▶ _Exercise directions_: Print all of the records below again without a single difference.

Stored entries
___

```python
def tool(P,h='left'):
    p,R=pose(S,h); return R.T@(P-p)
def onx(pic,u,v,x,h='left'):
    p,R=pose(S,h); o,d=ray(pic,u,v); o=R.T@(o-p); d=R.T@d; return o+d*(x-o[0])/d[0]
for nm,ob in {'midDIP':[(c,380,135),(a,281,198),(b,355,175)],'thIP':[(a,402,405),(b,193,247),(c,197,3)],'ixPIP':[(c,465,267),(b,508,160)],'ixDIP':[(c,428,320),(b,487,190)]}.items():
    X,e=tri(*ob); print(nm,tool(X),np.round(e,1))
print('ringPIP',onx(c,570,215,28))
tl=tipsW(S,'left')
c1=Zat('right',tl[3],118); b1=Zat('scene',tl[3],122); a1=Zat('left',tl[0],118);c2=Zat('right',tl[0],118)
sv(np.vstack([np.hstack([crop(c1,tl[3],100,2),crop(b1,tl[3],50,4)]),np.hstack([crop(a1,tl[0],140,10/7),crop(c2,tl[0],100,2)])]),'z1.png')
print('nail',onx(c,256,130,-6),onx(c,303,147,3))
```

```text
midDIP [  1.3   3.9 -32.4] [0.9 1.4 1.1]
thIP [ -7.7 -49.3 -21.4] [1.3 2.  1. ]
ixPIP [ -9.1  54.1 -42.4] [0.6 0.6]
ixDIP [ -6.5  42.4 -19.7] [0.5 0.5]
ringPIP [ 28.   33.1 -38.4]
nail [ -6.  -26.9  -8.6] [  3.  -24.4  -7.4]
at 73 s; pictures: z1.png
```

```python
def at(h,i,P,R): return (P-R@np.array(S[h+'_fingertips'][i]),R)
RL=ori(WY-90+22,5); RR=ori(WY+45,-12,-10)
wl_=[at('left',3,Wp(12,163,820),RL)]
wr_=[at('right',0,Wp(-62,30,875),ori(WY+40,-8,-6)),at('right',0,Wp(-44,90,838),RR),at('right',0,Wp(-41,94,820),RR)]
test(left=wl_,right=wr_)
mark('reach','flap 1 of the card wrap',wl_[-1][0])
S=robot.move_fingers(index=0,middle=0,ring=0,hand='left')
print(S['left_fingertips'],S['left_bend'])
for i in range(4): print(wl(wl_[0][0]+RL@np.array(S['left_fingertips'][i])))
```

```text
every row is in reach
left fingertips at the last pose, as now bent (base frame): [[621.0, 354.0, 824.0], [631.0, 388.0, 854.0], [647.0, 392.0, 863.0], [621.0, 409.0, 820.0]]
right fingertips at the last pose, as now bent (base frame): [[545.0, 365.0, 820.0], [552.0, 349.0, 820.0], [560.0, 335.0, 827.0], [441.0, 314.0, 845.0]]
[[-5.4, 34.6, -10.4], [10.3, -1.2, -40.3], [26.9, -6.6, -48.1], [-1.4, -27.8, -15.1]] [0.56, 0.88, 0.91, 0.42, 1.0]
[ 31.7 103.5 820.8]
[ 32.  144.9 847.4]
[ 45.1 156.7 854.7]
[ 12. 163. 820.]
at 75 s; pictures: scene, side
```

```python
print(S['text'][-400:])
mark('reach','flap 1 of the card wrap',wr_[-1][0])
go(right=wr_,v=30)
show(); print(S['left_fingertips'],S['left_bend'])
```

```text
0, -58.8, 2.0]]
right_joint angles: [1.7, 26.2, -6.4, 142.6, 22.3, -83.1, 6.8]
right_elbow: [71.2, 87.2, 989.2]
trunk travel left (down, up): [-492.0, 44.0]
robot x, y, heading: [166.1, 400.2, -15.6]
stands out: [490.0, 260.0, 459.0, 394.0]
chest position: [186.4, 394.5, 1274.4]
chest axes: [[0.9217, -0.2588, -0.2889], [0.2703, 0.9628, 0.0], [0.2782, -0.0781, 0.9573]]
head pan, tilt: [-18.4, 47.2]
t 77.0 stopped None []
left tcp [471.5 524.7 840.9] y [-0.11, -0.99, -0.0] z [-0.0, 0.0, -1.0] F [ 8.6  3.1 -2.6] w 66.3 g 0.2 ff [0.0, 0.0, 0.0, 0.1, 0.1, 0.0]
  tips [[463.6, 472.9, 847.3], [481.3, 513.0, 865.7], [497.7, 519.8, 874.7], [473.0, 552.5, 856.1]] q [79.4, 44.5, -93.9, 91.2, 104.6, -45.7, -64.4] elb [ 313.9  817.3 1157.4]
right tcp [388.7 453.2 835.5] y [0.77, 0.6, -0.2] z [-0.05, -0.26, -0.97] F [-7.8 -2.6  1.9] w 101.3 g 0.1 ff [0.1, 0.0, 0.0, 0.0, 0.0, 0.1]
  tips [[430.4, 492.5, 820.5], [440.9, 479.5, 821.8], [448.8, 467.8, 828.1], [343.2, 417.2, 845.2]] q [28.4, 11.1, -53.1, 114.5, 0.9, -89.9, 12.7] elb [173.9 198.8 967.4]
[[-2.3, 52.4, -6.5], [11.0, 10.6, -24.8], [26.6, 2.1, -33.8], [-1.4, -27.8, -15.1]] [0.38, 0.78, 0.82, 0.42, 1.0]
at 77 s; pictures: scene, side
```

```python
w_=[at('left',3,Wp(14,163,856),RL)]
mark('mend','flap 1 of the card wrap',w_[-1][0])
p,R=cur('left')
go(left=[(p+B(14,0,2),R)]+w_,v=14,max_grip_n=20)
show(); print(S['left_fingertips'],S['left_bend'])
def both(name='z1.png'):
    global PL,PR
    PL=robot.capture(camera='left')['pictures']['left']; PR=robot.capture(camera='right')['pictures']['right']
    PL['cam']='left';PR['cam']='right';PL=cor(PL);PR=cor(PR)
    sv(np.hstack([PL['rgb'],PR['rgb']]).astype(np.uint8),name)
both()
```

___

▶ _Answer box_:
```python
def tool(P,h='left'):
    p,R=pose(S,h); return R.T@(P-p)
def onx(pic,u,v,x,h='left'):
    p,R=pose(S,h); o,d=ray(pic,u,v); o=R.T@(o-p); d=R.T@d; return o+d*(x-o[0])/d[0]
for nm,ob in {'midDIP':[(c,380,135),(a,281,198),(b,355,175)],'thIP':[(a,402,405),(b,193,247),(c,197,3)],'ixPIP':[(c,465,267),(b,508,160)],'ixDIP':[(c,428,320),(b,487,190)]}.items():
    X,e=tri(*ob); print(nm,tool(X),np.round(e,1))
print('ringPIP',onx(c,570,215,28))
tl=tipsW(S,'left')
c1=Zat('right',tl[3],118); b1=Zat('scene',tl[3],122); a1=Zat('left',tl[0],118);c2=Zat('right',tl[0],118)
sv(np.vstack([np.hstack([crop(c1,tl[3],100,2),crop(b1,tl[3],50,4)]),np.hstack([crop(a1,tl[0],140,10/7),crop(c2,tl[0],100,2)])]),'z1.png')
print('nail',onx(c,256,130,-6),onx(c,303,147,3))
```

```text
midDIP [  1.3   3.9 -32.4] [0.9 1.4 1.1]
thIP [ -7.7 -49.3 -21.4] [1.3 2.  1. ]
ixPIP [ -9.1  54.1 -42.4] [0.6 0.6]
ixDIP [ -6.5  42.4 -19.7] [0.5 0.5]
ringPIP [ 28.   33.1 -38.4]
nail [ -6.  -26.9  -8.6] [  3.  -24.4  -7.4]
at 73 s; pictures: z1.png
```

```python
def at(h,i,P,R): return (P-R@np.array(S[h+'_fingertips'][i]),R)
RL=ori(WY-90+22,5); RR=ori(WY+45,-12,-10)
wl_=[at('left',3,Wp(12,163,820),RL)]
wr_=[at('right',0,Wp(-62,30,875),ori(WY+40,-8,-6)),at('right',0,Wp(-44,90,838),RR),at('right',0,Wp(-41,94,820),RR)]
test(left=wl_,right=wr_)
mark('reach','flap 1 of the card wrap',wl_[-1][0])
S=robot.move_fingers(index=0,middle=0,ring=0,hand='left')
print(S['left_fingertips'],S['left_bend'])
for i in range(4): print(wl(wl_[0][0]+RL@np.array(S['left_fingertips'][i])))
```

```text
every row is in reach
left fingertips at the last pose, as now bent (base frame): [[621.0, 354.0, 824.0], [631.0, 388.0, 854.0], [647.0, 392.0, 863.0], [621.0, 409.0, 820.0]]
right fingertips at the last pose, as now bent (base frame): [[545.0, 365.0, 820.0], [552.0, 349.0, 820.0], [560.0, 335.0, 827.0], [441.0, 314.0, 845.0]]
[[-5.4, 34.6, -10.4], [10.3, -1.2, -40.3], [26.9, -6.6, -48.1], [-1.4, -27.8, -15.1]] [0.56, 0.88, 0.91, 0.42, 1.0]
[ 31.7 103.5 820.8]
[ 32.  144.9 847.4]
[ 45.1 156.7 854.7]
[ 12. 163. 820.]
at 75 s; pictures: scene, side
```

```python
print(S['text'][-400:])
mark('reach','flap 1 of the card wrap',wr_[-1][0])
go(right=wr_,v=30)
show(); print(S['left_fingertips'],S['left_bend'])
```

```text
0, -58.8, 2.0]]
right_joint angles: [1.7, 26.2, -6.4, 142.6, 22.3, -83.1, 6.8]
right_elbow: [71.2, 87.2, 989.2]
trunk travel left (down, up): [-492.0, 44.0]
robot x, y, heading: [166.1, 400.2, -15.6]
stands out: [490.0, 260.0, 459.0, 394.0]
chest position: [186.4, 394.5, 1274.4]
chest axes: [[0.9217, -0.2588, -0.2889], [0.2703, 0.9628, 0.0], [0.2782, -0.0781, 0.9573]]
head pan, tilt: [-18.4, 47.2]
t 77.0 stopped None []
left tcp [471.5 524.7 840.9] y [-0.11, -0.99, -0.0] z [-0.0, 0.0, -1.0] F [ 8.6  3.1 -2.6] w 66.3 g 0.2 ff [0.0, 0.0, 0.0, 0.1, 0.1, 0.0]
  tips [[463.6, 472.9, 847.3], [481.3, 513.0, 865.7], [497.7, 519.8, 874.7], [473.0, 552.5, 856.1]] q [79.4, 44.5, -93.9, 91.2, 104.6, -45.7, -64.4] elb [ 313.9  817.3 1157.4]
right tcp [388.7 453.2 835.5] y [0.77, 0.6, -0.2] z [-0.05, -0.26, -0.97] F [-7.8 -2.6  1.9] w 101.3 g 0.1 ff [0.1, 0.0, 0.0, 0.0, 0.0, 0.1]
  tips [[430.4, 492.5, 820.5], [440.9, 479.5, 821.8], [448.8, 467.8, 828.1], [343.2, 417.2, 845.2]] q [28.4, 11.1, -53.1, 114.5, 0.9, -89.9, 12.7] elb [173.9 198.8 967.4]
[[-2.3, 52.4, -6.5], [11.0, 10.6, -24.8], [26.6, 2.1, -33.8], [-1.4, -27.8, -15.1]] [0.38, 0.78, 0.82, 0.42, 1.0]
at 77 s; pictures: scene, side
```

```python
w_=[at('left',3,Wp(14,163,856),RL)]
mark('mend','flap 1 of the card wrap',w_[-1][0])
p,R=cur('left')
go(left=[(p+B(14,0,2),R)]+w_,v=14,max_grip_n=20)
show(); print(S['left_fingertips'],S['left_bend'])
def both(name='z1.png'):
    global PL,PR
    PL=robot.capture(camera='left')['pictures']['left']; PR=robot.capture(camera='right')['pictures']['right']
    PL['cam']='left';PR['cam']='right';PL=cor(PL);PR=cor(PR)
    sv(np.hstack([PL['rgb'],PR['rgb']]).astype(np.uint8),name)
both()
```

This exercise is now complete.